Pastor Ngo’s ministry includes four weekly Zoom programs that have more than 1,000 subscribers from around the world participating each week. His classes are often about the beauty of God’s seven days of Creation, teaching students how to use art therapy to help heal hearts and guide listeners to follow God’s map to wholeness.
“I teach about how you can have freedom in your heart, freedom from your conscience, freedom to become whole and to thrive. The people are eager to learn, and crowds follow me to talk about my art and to hear more of God’s message.”

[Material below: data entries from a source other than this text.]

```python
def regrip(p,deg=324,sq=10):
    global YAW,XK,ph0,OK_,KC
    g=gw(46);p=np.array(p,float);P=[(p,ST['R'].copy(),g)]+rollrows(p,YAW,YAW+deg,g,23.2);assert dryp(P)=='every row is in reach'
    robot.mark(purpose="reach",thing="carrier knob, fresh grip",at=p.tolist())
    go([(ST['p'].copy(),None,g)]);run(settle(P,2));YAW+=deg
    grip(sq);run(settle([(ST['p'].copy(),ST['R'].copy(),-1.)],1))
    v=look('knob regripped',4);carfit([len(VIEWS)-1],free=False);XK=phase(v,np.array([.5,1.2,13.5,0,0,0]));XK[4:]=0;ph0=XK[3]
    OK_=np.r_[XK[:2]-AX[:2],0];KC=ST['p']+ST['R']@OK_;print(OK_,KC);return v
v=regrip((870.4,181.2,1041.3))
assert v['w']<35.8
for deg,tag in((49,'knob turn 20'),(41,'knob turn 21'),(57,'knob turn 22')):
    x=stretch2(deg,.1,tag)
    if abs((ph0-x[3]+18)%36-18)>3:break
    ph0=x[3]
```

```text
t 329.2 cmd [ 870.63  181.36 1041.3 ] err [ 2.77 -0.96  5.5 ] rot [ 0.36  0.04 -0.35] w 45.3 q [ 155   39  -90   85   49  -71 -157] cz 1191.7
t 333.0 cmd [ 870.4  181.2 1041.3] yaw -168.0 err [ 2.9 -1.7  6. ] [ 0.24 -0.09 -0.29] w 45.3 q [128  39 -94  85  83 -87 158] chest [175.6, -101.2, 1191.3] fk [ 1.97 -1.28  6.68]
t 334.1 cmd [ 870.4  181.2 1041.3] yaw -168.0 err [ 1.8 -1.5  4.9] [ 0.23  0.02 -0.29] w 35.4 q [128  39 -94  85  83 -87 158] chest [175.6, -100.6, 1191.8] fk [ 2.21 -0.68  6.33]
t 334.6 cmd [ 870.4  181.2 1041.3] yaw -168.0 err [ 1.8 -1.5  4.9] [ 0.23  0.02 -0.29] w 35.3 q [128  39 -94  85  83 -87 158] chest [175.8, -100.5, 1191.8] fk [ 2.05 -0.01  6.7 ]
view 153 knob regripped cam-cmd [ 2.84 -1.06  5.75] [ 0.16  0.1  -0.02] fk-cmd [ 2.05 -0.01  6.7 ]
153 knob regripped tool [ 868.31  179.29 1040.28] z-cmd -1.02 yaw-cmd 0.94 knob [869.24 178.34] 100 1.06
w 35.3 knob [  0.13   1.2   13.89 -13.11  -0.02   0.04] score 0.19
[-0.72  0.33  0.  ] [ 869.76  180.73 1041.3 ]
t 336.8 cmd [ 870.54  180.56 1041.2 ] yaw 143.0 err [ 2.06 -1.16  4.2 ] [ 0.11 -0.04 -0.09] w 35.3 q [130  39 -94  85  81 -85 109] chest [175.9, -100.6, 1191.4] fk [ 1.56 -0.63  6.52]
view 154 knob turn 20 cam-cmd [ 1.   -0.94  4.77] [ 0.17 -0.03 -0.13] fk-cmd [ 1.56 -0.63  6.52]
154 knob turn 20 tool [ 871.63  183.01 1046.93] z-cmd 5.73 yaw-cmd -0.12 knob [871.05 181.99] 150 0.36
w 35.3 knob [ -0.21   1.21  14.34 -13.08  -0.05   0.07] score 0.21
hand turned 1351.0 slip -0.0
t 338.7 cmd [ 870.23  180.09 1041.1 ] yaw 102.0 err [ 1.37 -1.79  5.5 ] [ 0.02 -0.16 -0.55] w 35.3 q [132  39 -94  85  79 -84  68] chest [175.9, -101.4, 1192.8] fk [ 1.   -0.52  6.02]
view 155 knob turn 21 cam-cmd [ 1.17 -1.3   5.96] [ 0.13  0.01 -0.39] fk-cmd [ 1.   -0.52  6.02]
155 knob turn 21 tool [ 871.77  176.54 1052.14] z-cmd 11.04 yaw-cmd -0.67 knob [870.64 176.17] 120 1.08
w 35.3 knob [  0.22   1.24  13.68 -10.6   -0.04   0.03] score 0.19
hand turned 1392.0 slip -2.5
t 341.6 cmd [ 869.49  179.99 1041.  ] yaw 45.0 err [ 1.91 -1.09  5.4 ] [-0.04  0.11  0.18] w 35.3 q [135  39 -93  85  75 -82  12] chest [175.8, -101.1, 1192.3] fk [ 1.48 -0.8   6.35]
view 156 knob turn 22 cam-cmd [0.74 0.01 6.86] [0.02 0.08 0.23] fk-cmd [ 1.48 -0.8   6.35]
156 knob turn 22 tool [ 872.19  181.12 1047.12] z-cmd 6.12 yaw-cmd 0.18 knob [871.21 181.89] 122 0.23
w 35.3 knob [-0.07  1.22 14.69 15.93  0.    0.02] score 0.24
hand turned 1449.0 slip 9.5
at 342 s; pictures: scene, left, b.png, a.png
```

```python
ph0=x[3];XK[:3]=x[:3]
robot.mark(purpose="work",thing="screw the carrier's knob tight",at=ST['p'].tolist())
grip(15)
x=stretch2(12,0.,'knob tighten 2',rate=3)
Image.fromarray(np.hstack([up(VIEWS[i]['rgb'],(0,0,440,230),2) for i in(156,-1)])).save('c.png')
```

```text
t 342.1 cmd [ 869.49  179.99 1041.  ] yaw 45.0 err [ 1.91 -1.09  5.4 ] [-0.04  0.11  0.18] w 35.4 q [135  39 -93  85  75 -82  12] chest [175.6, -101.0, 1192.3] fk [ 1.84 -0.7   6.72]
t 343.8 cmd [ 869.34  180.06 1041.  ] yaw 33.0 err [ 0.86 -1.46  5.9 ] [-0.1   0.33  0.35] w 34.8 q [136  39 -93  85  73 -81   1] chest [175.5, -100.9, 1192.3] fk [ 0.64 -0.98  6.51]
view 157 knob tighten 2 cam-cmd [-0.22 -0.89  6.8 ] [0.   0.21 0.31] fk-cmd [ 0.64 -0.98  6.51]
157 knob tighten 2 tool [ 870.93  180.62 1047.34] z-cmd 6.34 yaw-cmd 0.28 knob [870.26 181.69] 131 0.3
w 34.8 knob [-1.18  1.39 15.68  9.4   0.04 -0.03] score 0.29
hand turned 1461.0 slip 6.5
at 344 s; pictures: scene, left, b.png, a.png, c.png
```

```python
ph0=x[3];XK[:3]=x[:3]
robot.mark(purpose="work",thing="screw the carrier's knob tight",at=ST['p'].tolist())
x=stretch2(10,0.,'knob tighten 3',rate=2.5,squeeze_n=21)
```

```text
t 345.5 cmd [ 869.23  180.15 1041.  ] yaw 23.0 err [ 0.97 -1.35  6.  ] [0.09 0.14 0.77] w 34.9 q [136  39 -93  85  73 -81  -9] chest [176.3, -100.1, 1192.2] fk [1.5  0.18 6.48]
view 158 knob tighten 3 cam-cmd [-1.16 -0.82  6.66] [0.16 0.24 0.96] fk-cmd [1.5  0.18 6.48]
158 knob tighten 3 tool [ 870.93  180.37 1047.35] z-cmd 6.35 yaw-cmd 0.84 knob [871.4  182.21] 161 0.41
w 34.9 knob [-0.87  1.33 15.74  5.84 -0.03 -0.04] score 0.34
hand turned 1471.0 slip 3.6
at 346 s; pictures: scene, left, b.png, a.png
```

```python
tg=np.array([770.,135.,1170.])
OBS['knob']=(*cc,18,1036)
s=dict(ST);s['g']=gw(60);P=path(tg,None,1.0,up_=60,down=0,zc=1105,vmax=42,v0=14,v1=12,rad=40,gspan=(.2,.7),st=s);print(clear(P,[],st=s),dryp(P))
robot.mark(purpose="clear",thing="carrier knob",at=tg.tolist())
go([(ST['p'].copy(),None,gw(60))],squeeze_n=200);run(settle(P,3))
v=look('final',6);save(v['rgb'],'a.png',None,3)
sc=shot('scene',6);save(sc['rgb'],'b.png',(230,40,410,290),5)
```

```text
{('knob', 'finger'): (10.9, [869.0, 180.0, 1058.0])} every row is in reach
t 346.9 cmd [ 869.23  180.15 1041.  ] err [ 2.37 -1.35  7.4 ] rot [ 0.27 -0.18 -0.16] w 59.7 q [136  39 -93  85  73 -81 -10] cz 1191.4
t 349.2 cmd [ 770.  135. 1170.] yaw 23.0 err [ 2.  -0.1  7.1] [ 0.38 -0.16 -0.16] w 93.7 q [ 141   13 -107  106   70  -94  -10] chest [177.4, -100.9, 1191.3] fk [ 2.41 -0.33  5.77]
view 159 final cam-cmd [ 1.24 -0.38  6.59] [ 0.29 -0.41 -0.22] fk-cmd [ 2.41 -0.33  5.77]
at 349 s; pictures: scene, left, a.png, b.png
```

The carefully painted details in Pastor Cuong’s portraits tell stories, revealing truths about the person’s choices, challenges, and hopes. Look deeply into the eyes, and you will see God’s transforming love.
“I am very optimistic about life today, despite all the troubles in the world,” Pastor Cuong says. “I see life as beautiful. Whenever I feel discouraged, I walk into God’s nature, and there He heals me. It’s as if the flowers, grass, and birds all speak His love to me. That gives me hope and makes me whole again.”
“I want to go to heaven.” Pastor Ngo leans back in his chair beside his paints and brushes for a moment, allowing his mind to travel far away. “But while I’m here, I want to care for my brothers and sisters around the world, to help them see the beauty that God has placed all around them. Seeing that beauty will help them see how God is also growing His wholeness within them.”